Practical epistemology

John Mcreery (jlm@TWICS.COM)
Sun, 20 Nov 1994 11:04:17 JST

Dear Colleagues,

A while back, John Stevens and I began talking about what I call either
"practical epistemology" or "less-than-perfect methodology." We slipped away
from anthro-L to carry on our conversation in private. I have asked, and
received, John's permission to make our discussions public again, with an
eye to hearing from others with different points of view. Our recent
discussions have centered on David Scott's critiques of Bruce Kapferer's
_Celebration of Demons_. I now remark, as follows:

--------
I've spent the morning reading over the papers by David Scott you
sent me. Here are some early impressions. On first readings, the
ones I find most interesting are "The Cultural Poetics of Eyesight..."
and "Conversion and Demonism: Colonial Christian Discourse..." Why?
Both get beyond the snide and labored "nya nya nya nya nya nyaaa..."
of statements like "Anthropology as an authoritative discourse of
cultural difference in other words needs to be self-reflexively
cognizant that its knowledges are always produced through, and
inscribed within, relations of power." The former tells me that
Kapferer who claims to be writing a phenomenological analysis has
neglected a key fact in the way the Sinhalese talk about yaktovil.
They don't see the problem as one in which demons penetrate the
walls of a guarded self and evict the owner (the justification for
calling the process "possession." Instead, they see the demons as
casting a baleful gaze that upsets the balance of a self conceived as
a mixture of humours, a different bouillabaise altogether. The latter,
once it gets beyond its pretentious beginning, makes some useful
points about not seeing the British-Sinhalese colonial encounter in
ahistorical, essentialist terms and the virtues of recognizing that
18th-century rationalists and 19th century evangelicals coming at
the same phenomenon with different assumptions and agendas saw
things in different ways.

The question for me is whether, in addition, anything is added to my
understanding by the kind of sentence quoted above. If Scott had
written, instead, "Anthropologists need to be aware that we do our
work in particular political situations and use ideas with political
implications because these may distort our understanding of what is
going on," my response would have been, "Yes, of course." It would
also have been, "So what's new?" But that's more because I've been
put off by his look-at-me-I'm-so-with-it-stupid language than
because I disagree with what he says.

More seriously, I am not at all happy with formulas like "colonial
power produced a discourse." Did British friqates produce a
discourse? Did planters knocking back "stingahs" in their clubs
produce a discourse? From what follows, I take it that assorted
people, at first some military officers and and later some
missionaries, pursued their hobbies and in the process may have
influenced (or merely reflected) policy decisions vis-a-vis British
administration. But how this happened and precisely what was
involved remains to be demonstrated. Can (and here I'll be
pretentious, too, and cite the noble Gadamer) "power" be separated
from the "discourse" which embodies it in a way that makes it
coherent to say that one produces the other instead of vice-versa?

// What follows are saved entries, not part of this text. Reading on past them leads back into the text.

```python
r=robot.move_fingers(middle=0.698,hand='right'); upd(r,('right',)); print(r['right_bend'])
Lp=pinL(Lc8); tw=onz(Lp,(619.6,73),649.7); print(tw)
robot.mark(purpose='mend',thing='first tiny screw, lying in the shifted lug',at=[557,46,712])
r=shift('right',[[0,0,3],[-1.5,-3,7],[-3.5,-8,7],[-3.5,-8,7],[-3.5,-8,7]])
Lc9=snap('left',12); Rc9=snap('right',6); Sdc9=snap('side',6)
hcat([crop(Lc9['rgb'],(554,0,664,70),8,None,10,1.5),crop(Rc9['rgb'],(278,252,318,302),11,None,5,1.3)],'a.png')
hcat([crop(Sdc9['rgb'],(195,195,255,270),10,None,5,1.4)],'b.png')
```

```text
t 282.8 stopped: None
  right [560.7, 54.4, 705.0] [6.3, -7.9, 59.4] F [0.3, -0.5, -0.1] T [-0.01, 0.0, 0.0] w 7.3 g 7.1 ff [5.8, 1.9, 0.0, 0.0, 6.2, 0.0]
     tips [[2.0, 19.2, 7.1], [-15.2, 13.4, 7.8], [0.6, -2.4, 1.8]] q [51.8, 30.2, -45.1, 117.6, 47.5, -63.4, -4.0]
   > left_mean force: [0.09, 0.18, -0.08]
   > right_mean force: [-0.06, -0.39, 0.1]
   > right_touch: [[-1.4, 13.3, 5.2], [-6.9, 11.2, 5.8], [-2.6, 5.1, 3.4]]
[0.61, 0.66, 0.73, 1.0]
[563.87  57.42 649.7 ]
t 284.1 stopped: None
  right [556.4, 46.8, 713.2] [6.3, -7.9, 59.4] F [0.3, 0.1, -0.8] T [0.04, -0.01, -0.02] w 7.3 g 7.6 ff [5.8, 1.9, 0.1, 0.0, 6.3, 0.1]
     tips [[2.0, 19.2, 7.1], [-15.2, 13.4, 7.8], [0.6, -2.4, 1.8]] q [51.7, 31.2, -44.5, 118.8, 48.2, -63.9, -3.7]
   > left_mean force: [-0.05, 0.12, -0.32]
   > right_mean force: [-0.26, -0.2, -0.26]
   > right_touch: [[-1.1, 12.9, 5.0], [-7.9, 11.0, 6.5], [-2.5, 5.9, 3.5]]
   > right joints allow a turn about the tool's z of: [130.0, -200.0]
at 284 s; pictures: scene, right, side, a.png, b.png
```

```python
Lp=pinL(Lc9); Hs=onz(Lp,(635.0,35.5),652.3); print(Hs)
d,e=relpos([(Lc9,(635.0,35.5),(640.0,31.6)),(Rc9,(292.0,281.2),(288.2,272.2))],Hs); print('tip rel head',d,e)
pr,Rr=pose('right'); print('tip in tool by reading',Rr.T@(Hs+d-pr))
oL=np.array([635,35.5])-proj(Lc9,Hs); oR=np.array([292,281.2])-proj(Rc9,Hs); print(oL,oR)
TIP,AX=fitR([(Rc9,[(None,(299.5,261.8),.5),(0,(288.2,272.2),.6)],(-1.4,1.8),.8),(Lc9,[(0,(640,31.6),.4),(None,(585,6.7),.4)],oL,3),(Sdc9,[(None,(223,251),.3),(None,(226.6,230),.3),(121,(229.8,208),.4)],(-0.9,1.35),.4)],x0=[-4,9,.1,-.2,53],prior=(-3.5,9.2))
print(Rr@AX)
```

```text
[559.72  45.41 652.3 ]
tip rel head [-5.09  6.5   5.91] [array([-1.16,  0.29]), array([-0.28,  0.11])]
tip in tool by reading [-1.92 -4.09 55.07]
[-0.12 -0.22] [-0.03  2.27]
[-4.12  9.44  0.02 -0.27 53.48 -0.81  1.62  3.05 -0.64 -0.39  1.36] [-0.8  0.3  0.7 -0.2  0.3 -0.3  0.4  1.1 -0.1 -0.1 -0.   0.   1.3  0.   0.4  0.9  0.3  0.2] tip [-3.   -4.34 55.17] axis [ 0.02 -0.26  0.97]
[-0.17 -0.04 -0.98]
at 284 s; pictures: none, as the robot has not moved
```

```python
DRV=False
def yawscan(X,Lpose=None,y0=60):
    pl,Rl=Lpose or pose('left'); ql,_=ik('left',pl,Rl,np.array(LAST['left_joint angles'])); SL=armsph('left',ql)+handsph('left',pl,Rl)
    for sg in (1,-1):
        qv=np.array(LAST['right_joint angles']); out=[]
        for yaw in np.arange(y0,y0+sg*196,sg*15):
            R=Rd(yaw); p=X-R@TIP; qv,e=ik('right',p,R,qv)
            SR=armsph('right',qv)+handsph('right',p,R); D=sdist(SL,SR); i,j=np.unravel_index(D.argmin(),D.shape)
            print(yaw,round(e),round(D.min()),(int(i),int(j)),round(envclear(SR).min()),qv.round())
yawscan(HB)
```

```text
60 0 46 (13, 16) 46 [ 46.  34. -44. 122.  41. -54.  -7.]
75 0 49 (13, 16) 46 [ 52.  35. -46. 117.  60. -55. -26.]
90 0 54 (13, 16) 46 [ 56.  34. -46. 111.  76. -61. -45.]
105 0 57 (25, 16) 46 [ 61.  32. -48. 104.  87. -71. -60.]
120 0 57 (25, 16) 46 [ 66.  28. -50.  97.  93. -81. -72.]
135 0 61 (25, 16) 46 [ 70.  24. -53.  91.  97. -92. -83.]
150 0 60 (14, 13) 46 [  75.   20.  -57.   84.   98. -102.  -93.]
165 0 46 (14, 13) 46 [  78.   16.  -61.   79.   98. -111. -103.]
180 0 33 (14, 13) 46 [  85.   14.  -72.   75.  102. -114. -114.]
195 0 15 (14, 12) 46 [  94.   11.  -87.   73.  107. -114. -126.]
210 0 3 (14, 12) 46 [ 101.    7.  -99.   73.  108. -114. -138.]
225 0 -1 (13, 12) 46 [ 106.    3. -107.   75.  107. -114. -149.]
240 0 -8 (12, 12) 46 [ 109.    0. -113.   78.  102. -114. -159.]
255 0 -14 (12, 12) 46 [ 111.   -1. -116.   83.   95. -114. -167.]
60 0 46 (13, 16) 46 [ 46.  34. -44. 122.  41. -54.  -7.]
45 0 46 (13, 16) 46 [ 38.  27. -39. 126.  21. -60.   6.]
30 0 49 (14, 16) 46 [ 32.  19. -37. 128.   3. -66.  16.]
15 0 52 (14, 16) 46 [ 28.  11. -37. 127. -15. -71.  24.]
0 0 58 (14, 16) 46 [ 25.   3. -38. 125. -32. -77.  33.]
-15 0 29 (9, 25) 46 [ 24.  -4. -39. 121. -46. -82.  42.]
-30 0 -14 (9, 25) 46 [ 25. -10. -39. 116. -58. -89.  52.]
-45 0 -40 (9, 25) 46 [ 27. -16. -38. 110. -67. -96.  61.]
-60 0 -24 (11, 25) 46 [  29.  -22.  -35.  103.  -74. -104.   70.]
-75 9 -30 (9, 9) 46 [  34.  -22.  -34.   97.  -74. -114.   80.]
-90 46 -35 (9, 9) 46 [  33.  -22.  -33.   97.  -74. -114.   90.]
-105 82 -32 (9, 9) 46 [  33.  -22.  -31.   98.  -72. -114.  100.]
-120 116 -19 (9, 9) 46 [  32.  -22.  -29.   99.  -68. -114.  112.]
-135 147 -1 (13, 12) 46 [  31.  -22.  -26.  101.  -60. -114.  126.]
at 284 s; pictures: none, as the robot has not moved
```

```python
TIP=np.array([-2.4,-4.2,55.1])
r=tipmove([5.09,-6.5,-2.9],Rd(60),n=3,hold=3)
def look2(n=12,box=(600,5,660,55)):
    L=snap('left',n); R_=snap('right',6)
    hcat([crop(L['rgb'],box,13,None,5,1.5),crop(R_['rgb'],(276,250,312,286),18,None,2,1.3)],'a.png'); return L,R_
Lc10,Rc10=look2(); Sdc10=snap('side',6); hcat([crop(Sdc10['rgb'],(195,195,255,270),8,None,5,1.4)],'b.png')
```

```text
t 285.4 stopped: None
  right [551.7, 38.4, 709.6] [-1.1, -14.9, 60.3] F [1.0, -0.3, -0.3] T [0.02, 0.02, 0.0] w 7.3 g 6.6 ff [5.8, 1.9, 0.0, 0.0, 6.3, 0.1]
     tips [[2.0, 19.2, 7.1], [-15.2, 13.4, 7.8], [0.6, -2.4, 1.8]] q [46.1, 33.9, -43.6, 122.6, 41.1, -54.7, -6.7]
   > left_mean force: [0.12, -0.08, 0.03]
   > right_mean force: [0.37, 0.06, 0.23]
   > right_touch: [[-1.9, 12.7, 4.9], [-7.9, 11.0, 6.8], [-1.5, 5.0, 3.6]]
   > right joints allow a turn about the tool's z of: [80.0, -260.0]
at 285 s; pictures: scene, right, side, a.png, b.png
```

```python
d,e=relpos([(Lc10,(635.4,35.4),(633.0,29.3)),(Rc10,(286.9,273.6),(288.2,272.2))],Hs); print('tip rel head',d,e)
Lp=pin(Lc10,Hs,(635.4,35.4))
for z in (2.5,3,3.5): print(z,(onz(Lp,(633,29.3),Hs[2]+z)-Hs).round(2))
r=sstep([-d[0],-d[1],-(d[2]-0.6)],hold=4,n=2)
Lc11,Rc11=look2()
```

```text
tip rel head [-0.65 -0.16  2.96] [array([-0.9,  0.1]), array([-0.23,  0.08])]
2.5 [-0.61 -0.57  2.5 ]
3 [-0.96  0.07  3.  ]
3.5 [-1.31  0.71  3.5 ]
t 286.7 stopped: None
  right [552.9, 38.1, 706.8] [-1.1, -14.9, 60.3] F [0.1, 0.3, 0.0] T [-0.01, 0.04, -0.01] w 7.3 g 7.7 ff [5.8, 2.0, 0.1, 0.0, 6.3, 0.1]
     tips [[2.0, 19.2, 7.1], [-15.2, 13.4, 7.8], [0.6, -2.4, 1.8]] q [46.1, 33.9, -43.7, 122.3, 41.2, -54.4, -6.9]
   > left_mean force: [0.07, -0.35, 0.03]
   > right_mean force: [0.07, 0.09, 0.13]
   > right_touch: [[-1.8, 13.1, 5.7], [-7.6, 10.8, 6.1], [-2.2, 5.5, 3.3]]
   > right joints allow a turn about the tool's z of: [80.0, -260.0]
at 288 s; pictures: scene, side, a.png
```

More seriously, still, suppose that we proclaim, as Scott so often
does, that we have "unmasked" the relationships of power involved
in anthropological encounters. Suppose, further, that we are right.
What particular relevance does this have to how we evaluate
anthropologist's statements? Putting aside the silly notion that
ideas are inherently tainted by the moral character of those who
hold them--since might is sometimes right as well as frequently
wrong--what, in fact, are we left with?

The "eyesight" business makes a good example. Competing
interpretations are offered. The adherent of one points to a "fact" (a
jointly observable something that all who care can agree is
"objectively" there) which seems to embarass the other. The other
has set himself up for this by claiming to speak "from the native's
point of view" when the natives speak in other terms. Are his
theories "wrong"? At the level of the "native point of view" this
would certainly seem to be the case (score one for Scott). Are they
still wrong if--bracketing the native point of view--we ask how
good an account they give of the rites under study? I am not yet
prepared to say. Scott hasn't worked out in detail the implications
of "gaze" vs "possession" when it comes to interpreting the rites in
question.

I recall a famous example from Birt _The Metaphysical Foundations
of Modern Science_. When Copernicus put the sun in the center of the
solar system he was, it appears, motivated by mystical neoPlatonic
ideas that now seem utterly irrelevant to the truth or falsity of his
claims. As a predictor of planetary motion, his theory was NO MORE
ACCURATE than Ptolemy's. Worse still it predicted stellar parallax,
a phenomenon that COULD NOT BE OBSERVED until more than a
century later when sufficiently powerful telescopes were developed.
On empirical grounds, it should have been rejected.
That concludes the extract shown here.